Perhaps because of his Navy background, he too often saw the military solution first, as he did in agitating for the U.S. invasion of Iraq, which he later regretted.

In a tough re-election bid in Arizona, he sold out his long-held advocacy for a sensible solution to illegal immigration in favor of hard-line support for a border wall.

Good grief, he basically drove the Straight Talk Express into a ditch when he plucked Sarah Palin from the obscurity of the Alaska governor’s mansion and made her a national political figure and helped foster the celebration of incompetence that gave us Donald Trump.

Still, whether you agreed with him or not, in most instances you had a sense that what motivated McCain was a deeply ingrained sense of patriotism and a belief in the shared ideals that animated America.

He was willing to work across the aisle to find solutions and occasionally would break with his own party leaders on key issues.

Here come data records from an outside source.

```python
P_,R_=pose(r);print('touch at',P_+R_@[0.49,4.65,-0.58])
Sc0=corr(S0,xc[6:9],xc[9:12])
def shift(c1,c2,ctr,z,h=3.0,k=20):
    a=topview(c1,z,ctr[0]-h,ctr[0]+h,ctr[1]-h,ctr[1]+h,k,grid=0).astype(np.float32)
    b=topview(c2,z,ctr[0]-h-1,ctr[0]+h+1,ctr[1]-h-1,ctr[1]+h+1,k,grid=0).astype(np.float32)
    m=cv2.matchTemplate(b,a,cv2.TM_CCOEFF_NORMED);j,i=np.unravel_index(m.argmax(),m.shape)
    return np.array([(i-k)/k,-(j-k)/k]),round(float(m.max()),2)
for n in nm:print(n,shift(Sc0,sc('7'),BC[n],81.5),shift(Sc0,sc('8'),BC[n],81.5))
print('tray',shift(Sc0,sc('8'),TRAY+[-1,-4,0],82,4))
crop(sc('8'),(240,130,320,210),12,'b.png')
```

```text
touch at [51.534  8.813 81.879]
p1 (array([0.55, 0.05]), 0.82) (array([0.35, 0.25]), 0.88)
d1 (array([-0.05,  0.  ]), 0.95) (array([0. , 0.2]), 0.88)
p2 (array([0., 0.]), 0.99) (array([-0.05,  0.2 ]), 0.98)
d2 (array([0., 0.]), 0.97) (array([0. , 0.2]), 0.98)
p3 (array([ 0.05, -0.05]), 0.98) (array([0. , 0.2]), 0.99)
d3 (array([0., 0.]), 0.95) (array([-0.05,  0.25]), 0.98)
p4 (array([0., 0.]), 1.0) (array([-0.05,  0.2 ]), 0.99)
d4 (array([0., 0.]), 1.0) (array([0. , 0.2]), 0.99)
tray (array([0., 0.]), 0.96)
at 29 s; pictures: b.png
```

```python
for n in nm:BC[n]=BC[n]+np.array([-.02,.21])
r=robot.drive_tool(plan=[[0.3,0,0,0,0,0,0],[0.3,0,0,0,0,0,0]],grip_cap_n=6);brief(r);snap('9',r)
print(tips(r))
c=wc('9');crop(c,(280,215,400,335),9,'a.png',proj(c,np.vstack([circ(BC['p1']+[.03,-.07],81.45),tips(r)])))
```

“We are 350 million opinionated, vociferous individuals,” McCain said in a farewell statement released after his death Sunday. “We argue and compete and sometimes even vilify each other in our raucous public debates. But we have always had so much more in common with each other than in disagreement. If only we remember that and give each other the benefit of the presumption that we love our country we will get through these challenging times. We will come through them stronger than before. We always do.”

In a political landscape as divided as any time in recent history, with partisan fury burning white hot, McCain brought that sense of perspective, of country before party, the belief that more unites us than divides us. We could use more John McCains right now, but unfortunately they are in short supply.